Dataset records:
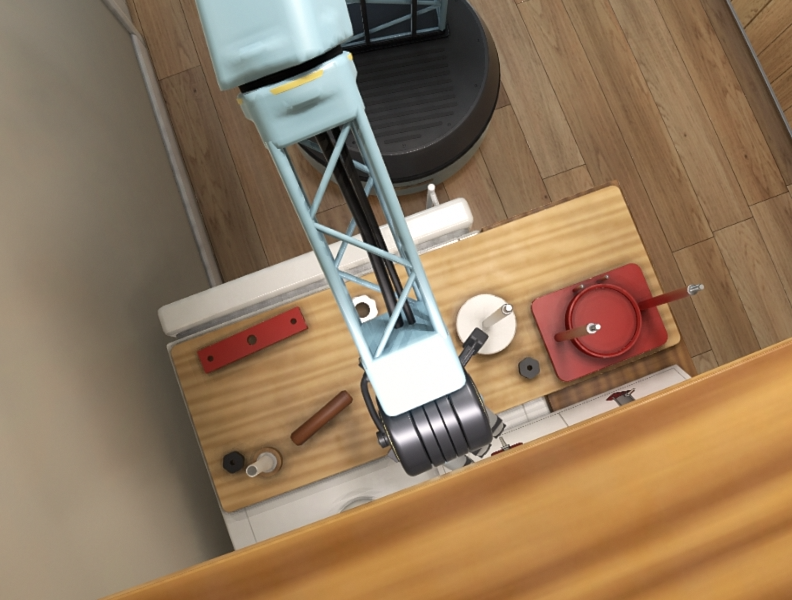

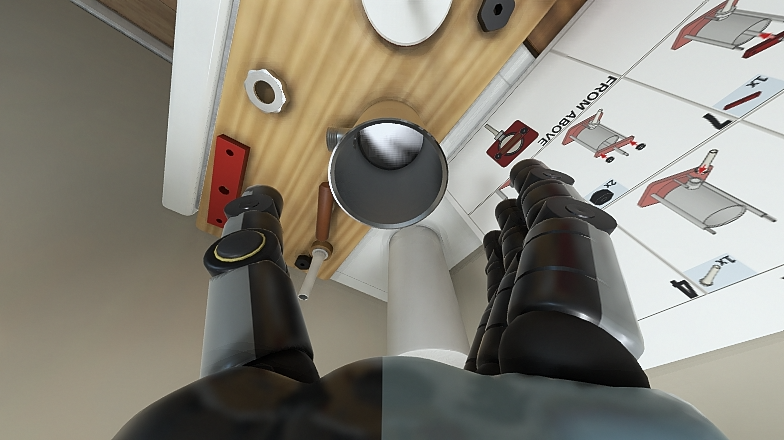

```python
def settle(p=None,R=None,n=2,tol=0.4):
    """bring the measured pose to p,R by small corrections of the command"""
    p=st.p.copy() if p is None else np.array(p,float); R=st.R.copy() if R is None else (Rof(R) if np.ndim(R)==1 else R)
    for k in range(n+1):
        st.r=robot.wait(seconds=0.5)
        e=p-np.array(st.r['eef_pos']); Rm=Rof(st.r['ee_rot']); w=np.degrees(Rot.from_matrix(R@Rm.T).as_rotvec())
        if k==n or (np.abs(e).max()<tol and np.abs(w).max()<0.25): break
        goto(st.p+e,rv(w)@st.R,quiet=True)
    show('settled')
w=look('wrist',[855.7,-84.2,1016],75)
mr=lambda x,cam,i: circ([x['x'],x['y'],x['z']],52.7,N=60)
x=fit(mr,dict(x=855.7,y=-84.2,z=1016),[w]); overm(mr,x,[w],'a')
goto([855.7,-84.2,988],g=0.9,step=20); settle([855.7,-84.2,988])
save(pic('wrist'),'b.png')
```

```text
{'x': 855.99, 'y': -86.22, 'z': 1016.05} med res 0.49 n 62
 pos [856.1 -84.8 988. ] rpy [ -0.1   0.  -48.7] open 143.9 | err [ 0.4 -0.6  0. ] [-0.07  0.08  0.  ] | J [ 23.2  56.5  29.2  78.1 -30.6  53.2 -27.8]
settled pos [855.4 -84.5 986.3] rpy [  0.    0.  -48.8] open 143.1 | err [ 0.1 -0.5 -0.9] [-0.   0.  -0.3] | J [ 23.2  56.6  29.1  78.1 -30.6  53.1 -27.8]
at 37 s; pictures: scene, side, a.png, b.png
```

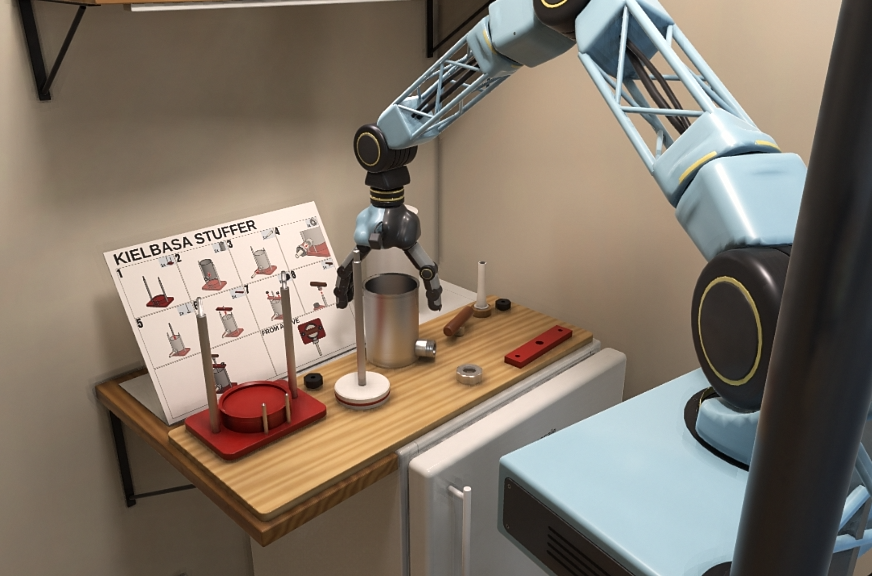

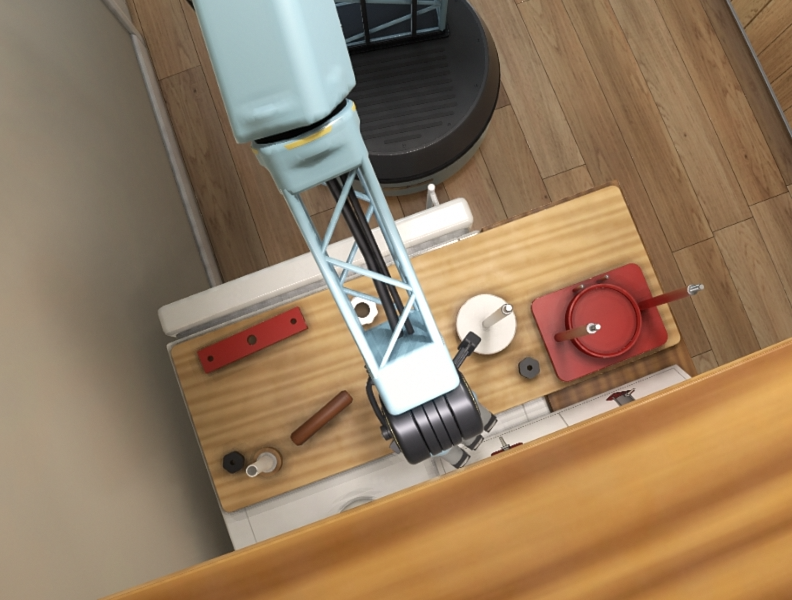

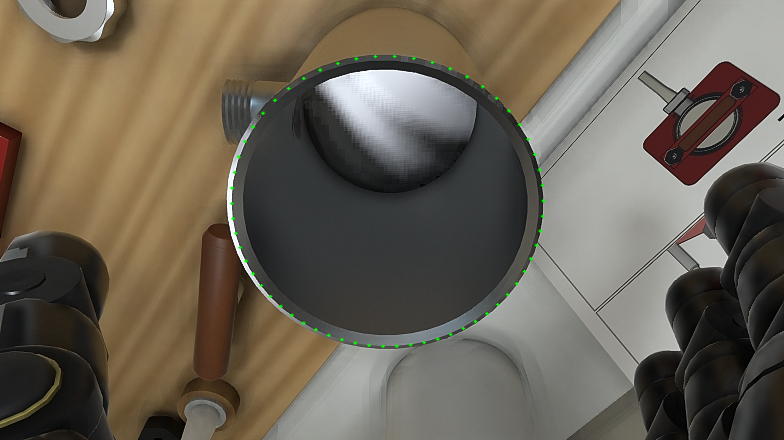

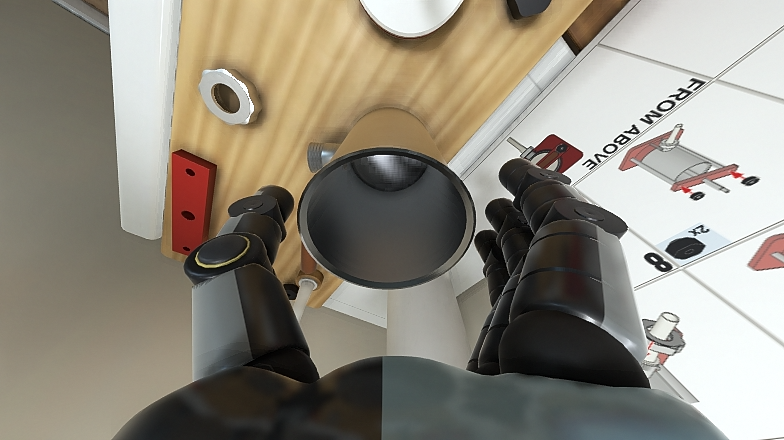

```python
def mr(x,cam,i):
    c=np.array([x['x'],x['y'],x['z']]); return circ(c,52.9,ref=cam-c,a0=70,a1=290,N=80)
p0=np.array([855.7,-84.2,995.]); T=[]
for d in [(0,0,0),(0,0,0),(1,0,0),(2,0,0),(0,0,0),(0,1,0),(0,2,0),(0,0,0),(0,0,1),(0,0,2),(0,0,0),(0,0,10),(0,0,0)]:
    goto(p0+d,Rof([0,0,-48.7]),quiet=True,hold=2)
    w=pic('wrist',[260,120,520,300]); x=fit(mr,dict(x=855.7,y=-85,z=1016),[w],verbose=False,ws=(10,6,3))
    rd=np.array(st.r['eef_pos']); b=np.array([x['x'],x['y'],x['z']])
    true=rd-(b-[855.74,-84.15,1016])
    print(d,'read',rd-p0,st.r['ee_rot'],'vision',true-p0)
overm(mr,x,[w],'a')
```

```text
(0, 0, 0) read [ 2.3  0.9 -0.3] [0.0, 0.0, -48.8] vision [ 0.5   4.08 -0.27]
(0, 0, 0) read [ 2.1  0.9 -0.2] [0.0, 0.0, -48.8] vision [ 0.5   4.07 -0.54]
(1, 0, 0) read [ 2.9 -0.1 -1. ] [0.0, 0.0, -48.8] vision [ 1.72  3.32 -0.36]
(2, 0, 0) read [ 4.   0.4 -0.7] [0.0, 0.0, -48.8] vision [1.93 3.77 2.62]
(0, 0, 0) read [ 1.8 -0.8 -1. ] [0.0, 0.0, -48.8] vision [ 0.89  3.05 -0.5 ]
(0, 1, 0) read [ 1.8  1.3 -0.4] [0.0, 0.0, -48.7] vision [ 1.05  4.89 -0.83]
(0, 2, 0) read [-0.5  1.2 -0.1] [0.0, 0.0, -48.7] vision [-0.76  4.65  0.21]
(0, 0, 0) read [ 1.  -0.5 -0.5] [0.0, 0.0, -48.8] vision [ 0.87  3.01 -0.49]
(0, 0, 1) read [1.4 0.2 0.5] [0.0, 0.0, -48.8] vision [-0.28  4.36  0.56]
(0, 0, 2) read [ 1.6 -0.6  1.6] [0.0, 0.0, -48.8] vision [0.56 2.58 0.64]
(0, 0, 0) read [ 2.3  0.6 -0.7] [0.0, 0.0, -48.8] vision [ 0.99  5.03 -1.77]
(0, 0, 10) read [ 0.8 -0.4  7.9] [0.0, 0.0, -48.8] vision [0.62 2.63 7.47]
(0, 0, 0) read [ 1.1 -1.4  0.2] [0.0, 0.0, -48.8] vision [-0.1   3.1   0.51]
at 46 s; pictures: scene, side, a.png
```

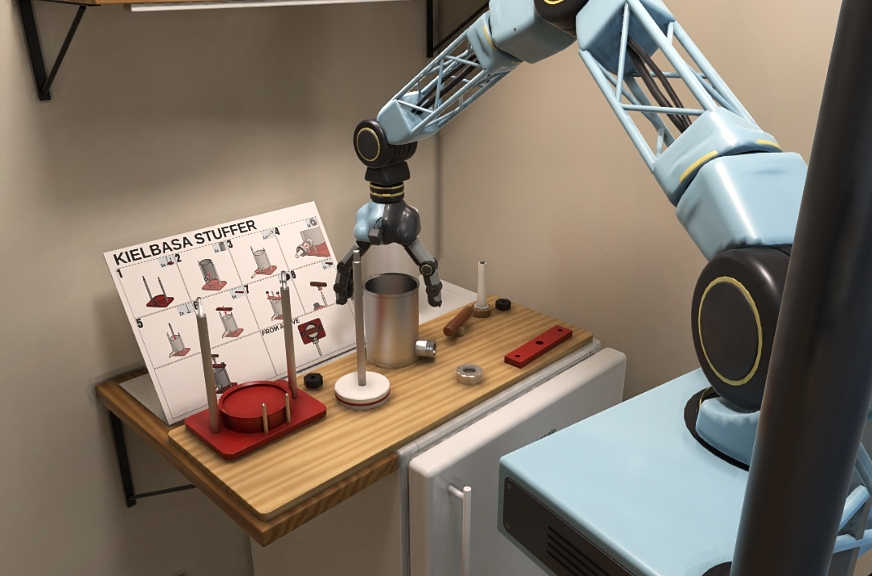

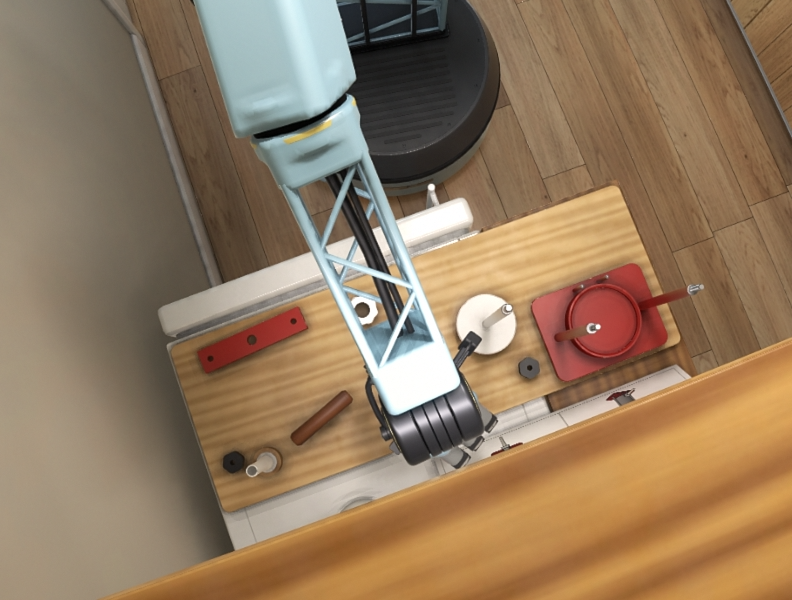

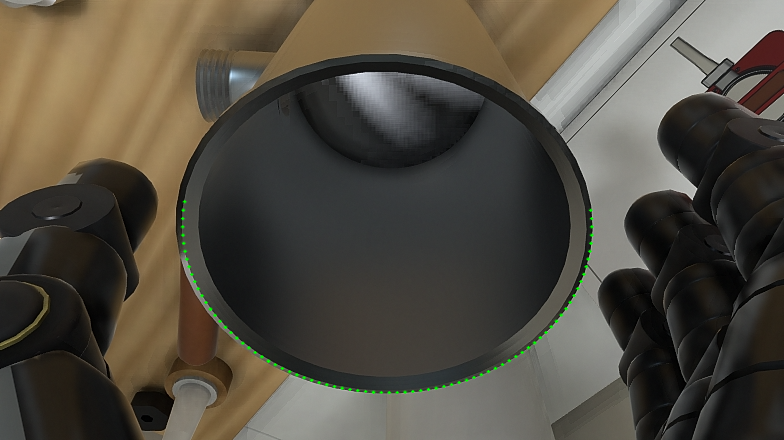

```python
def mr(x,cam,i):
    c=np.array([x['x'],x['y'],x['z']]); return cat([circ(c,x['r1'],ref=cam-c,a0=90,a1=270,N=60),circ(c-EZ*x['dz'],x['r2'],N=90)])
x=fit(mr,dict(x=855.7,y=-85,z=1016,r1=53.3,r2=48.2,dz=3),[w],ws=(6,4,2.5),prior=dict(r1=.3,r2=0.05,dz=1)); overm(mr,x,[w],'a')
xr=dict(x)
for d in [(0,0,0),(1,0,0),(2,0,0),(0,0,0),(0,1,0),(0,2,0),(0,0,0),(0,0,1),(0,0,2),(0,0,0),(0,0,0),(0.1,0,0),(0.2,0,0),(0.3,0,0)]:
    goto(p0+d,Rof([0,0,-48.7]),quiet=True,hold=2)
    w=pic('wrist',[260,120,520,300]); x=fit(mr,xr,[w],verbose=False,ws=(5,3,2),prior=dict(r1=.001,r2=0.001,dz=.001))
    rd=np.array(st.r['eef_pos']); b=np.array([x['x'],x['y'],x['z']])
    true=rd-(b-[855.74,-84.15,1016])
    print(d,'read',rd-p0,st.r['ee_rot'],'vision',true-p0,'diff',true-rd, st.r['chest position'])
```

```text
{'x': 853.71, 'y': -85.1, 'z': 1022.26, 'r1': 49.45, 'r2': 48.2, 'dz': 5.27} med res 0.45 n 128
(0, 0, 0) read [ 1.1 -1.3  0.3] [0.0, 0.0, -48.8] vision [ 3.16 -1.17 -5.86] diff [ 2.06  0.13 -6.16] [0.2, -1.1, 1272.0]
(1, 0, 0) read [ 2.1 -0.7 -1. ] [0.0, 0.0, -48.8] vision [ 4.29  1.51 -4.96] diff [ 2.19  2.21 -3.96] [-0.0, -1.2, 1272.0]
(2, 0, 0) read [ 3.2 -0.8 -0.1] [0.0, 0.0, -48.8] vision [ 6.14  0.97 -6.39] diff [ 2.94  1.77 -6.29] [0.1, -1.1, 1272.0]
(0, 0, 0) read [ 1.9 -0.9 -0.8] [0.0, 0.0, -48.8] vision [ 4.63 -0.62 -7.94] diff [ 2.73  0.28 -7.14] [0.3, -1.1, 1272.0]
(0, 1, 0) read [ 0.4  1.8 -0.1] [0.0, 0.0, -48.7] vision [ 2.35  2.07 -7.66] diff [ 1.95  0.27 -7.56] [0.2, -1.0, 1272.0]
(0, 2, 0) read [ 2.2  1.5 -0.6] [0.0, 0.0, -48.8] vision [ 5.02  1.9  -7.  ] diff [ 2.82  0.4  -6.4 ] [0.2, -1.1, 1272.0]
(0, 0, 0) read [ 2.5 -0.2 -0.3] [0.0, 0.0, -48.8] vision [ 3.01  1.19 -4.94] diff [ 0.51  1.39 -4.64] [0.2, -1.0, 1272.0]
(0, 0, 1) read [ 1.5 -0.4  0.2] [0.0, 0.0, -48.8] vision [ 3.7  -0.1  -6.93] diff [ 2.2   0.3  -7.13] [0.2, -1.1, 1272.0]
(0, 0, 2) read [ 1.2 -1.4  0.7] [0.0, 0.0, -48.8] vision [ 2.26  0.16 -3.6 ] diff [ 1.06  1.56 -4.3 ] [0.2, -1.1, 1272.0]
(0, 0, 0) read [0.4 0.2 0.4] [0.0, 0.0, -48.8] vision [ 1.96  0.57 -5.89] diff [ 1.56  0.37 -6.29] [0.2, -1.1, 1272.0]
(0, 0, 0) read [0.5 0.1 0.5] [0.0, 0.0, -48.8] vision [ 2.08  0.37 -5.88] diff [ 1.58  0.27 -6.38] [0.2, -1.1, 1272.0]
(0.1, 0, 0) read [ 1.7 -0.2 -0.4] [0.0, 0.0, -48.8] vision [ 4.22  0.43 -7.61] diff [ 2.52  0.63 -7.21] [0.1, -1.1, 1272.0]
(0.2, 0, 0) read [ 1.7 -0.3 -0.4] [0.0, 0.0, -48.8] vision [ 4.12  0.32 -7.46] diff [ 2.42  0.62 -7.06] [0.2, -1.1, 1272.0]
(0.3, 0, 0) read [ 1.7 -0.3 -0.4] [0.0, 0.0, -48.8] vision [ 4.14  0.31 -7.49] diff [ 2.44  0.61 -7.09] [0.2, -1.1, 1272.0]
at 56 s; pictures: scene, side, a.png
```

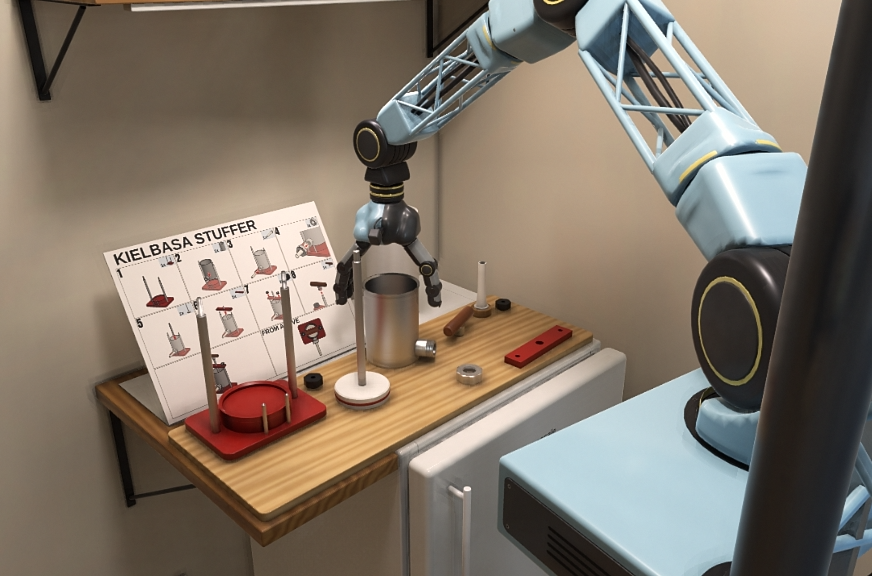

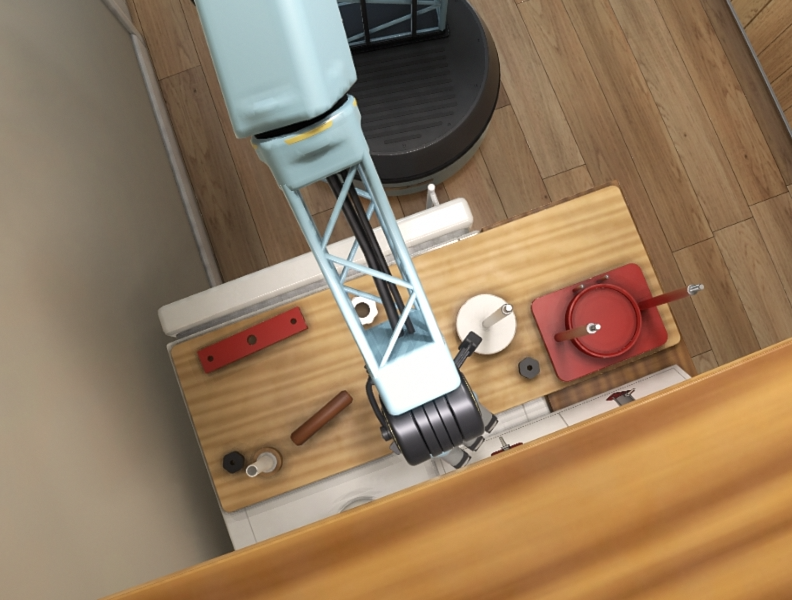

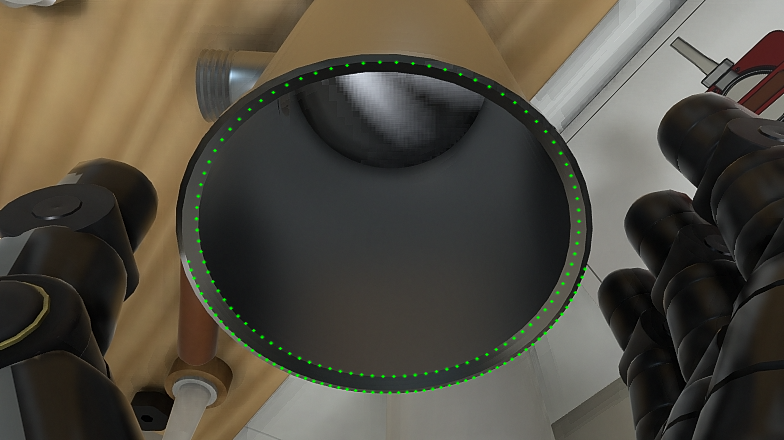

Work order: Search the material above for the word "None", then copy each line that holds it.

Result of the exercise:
def settle(p=None,R=None,n=2,tol=0.4):
    p=st.p.copy() if p is None else np.array(p,float); R=st.R.copy() if R is None else (Rof(R) if np.ndim(R)==1 else R)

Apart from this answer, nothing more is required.